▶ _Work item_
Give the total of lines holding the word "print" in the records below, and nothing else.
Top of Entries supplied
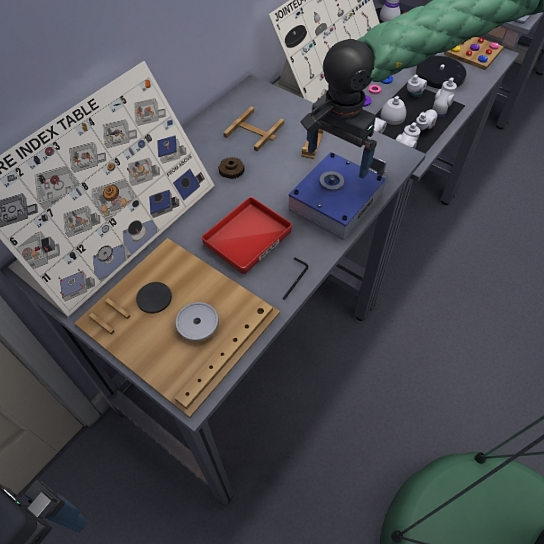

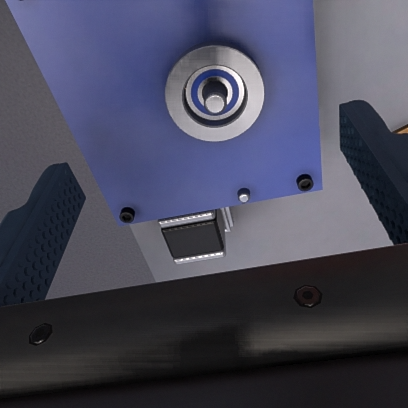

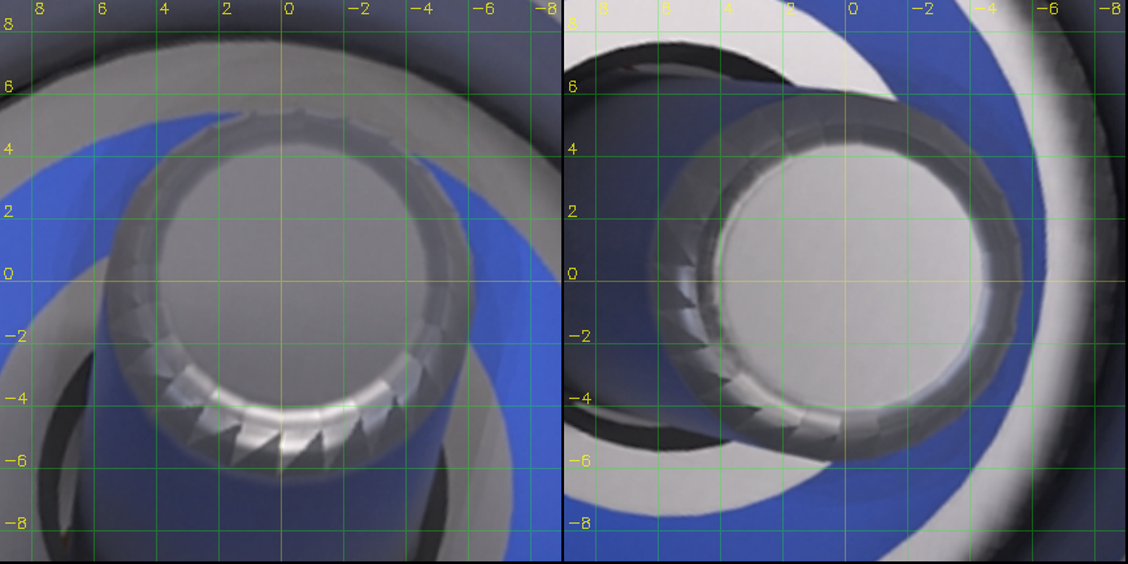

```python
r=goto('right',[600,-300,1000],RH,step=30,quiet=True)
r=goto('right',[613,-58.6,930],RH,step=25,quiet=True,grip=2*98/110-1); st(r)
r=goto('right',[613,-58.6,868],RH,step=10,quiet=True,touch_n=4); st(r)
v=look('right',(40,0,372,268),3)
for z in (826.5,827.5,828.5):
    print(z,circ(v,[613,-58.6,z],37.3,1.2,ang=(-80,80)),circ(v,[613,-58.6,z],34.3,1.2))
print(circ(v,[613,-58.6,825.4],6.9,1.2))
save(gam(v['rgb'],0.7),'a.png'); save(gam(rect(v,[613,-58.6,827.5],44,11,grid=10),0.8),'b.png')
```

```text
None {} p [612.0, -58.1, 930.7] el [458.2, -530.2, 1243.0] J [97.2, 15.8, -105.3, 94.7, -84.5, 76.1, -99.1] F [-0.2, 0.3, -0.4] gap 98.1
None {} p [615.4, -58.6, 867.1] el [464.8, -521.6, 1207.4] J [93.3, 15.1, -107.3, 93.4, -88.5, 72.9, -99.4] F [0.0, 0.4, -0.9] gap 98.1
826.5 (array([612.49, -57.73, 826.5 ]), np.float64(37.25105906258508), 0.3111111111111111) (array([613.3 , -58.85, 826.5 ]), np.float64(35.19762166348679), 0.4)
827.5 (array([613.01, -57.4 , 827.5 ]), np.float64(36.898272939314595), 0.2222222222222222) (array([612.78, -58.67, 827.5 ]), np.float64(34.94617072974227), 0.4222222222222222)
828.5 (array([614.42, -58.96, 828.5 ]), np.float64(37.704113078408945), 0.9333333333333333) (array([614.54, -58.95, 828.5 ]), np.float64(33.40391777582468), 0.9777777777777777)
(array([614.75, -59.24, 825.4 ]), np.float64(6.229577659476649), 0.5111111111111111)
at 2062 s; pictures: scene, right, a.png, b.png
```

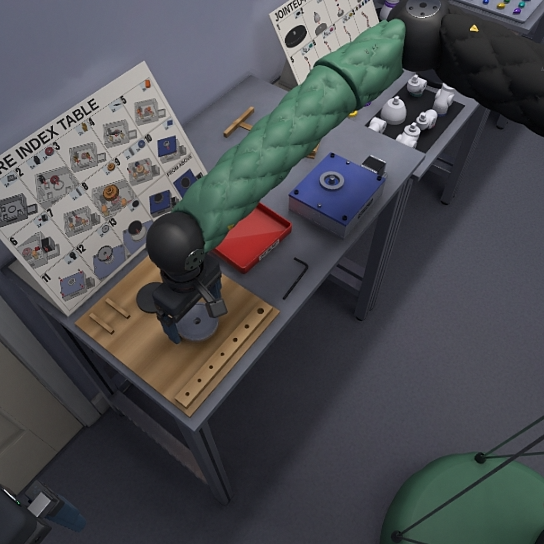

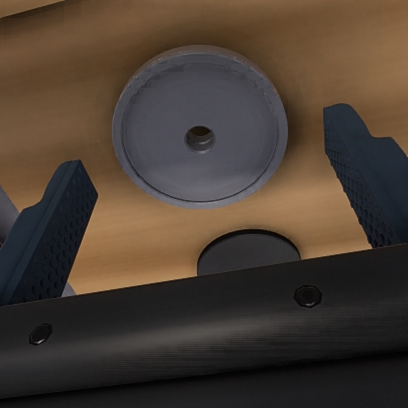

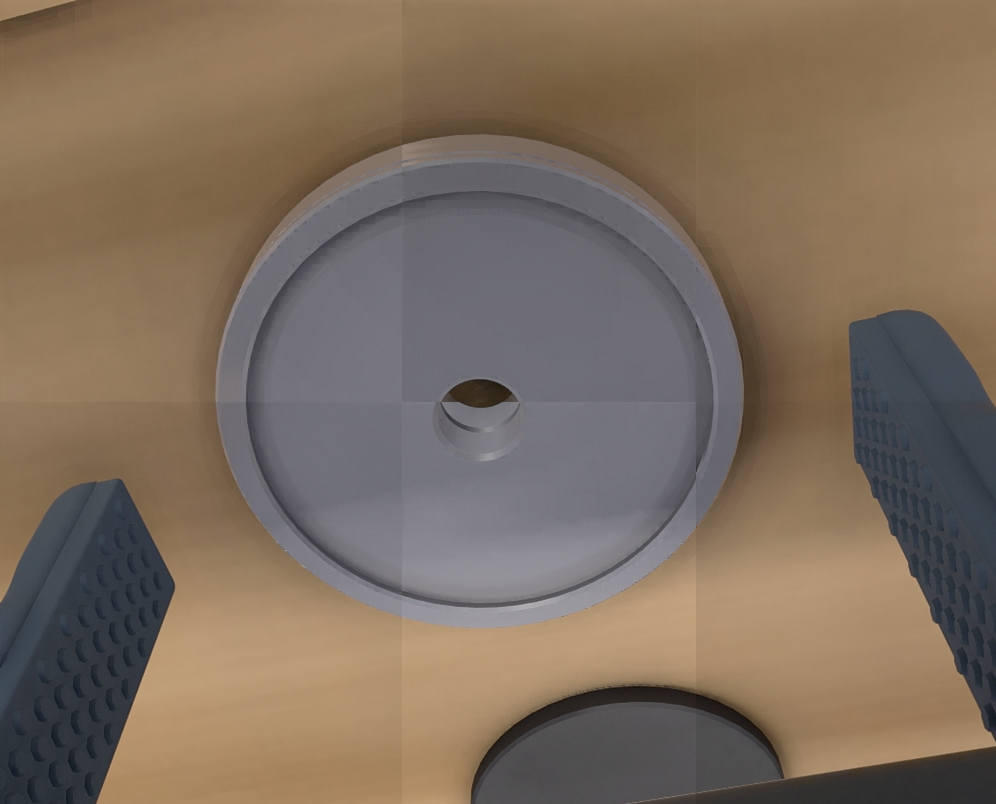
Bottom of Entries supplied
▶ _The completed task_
2